ドライ・ウェットさと愛

2005.03-2005.05 大塚いわお


愛とは、一般に、人間愛とか、男女愛、同性愛などを示す。

愛は、
(1)人を好きになる。その人に「近づきたい」。好きな人と、いつまでも「一緒に」いたい。好きな人を「独占したい」。

(2)好きな人のために何でもする(援助・奉仕)。好きな人のために全てを捧げる、投げ出す(犠牲)。

(3)好きな人と、気持ちの「つながり」を持ちたい。

(4)好きな人と、いつまでも一緒にいて、離れたくない(愛着)。周囲が引き離そうとすると、必死になって抵抗する。


こうした愛は、全て、相手との一体・融合感、くっつき感、癒着・接続感を与えるものである。その点、「愛はウェットである」、と言える。

一方、愛情は、ウェットなものばかりでなく、ドライな愛情もあると考えられる。

ドライな愛情は、相手のプライバシーや自由意思を尊重し、相手に対して干渉したり、束縛せず、相手の好きなようにさせてあげる、という相手に対する思いやりとして表される。

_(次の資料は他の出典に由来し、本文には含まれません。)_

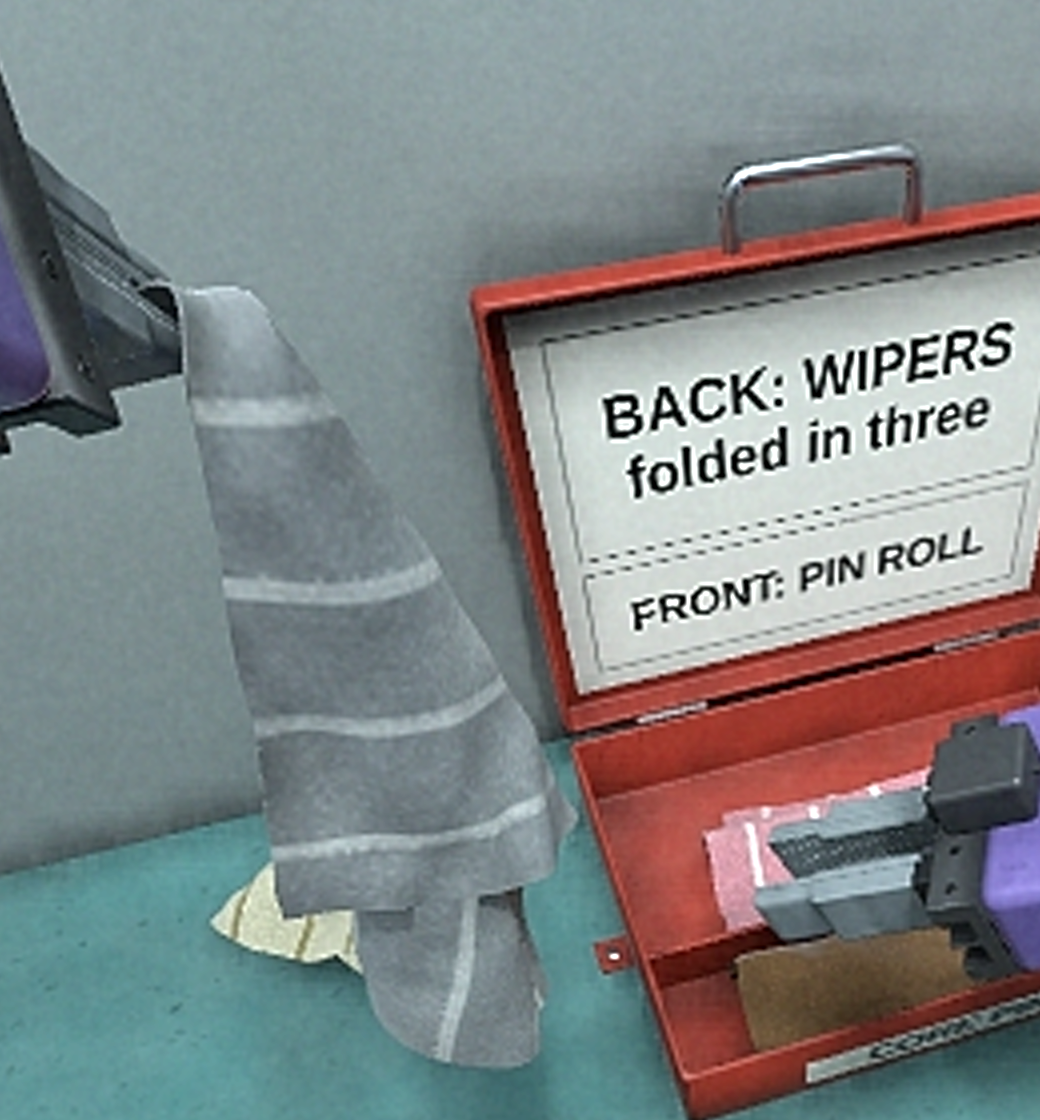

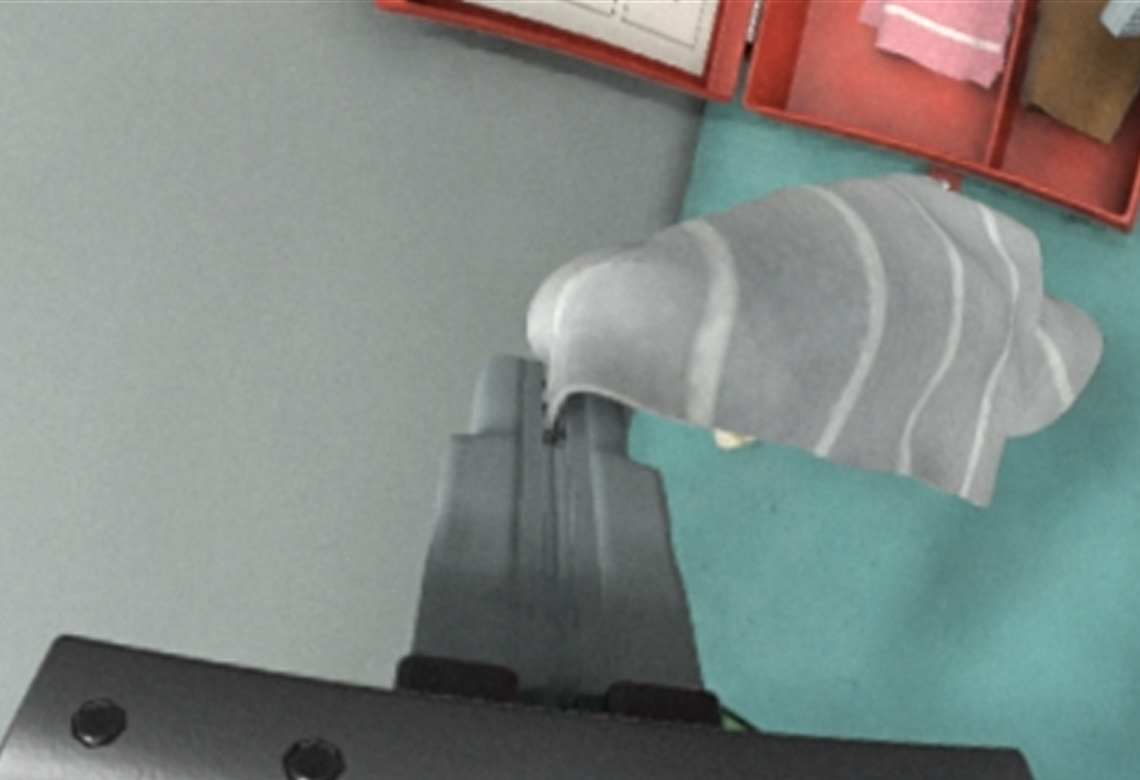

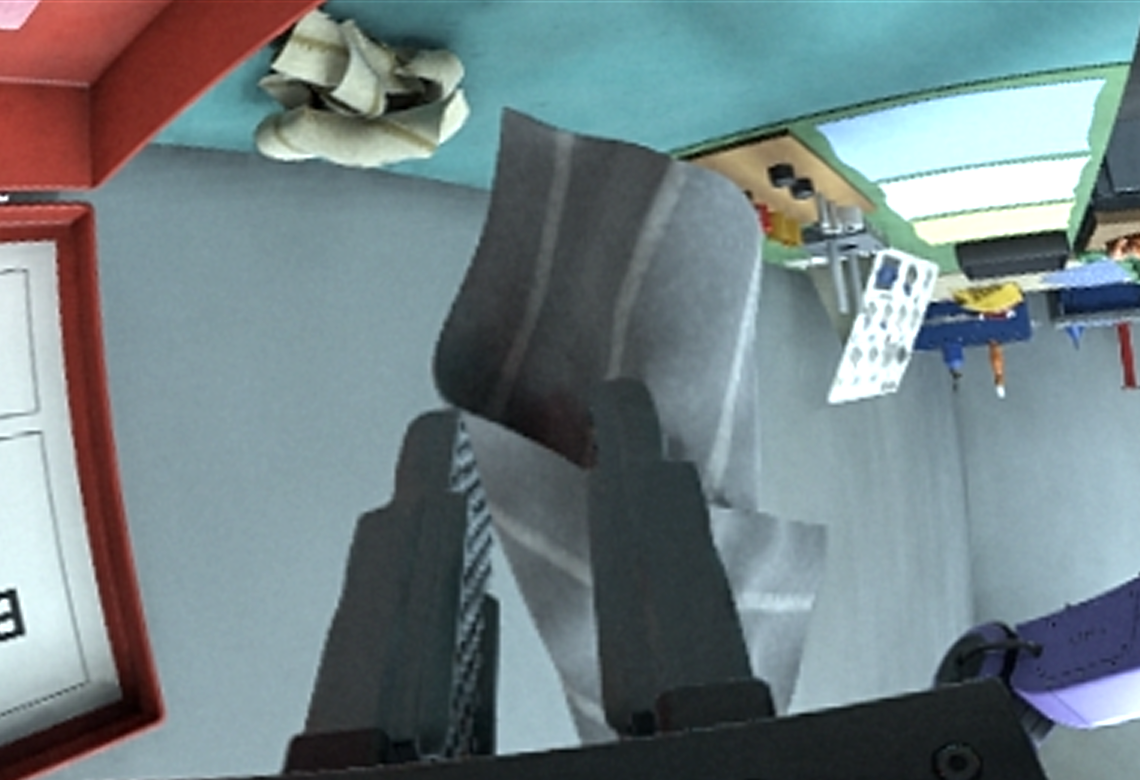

ウェットな愛情は、ともすれば、相手との一体感(相手と一緒にいること)を望む分、相手を自分の元へと引き寄せようとするあまり、相手を束縛し、不自由な思いをさせることにもつながる。その対極として、相手に自分の世界を大切に持たせ、自由に、自分の意思を貫徹させようとする、相手に意思決定の自由を与え、思い通りにさせてあげよう、相手の思いをかなえてあげようとするのが、ドライな愛情である。


[注]この稿は、2004年度末に放送されたアニメ「神無月の巫女」最終話を見た感想を土台にしています。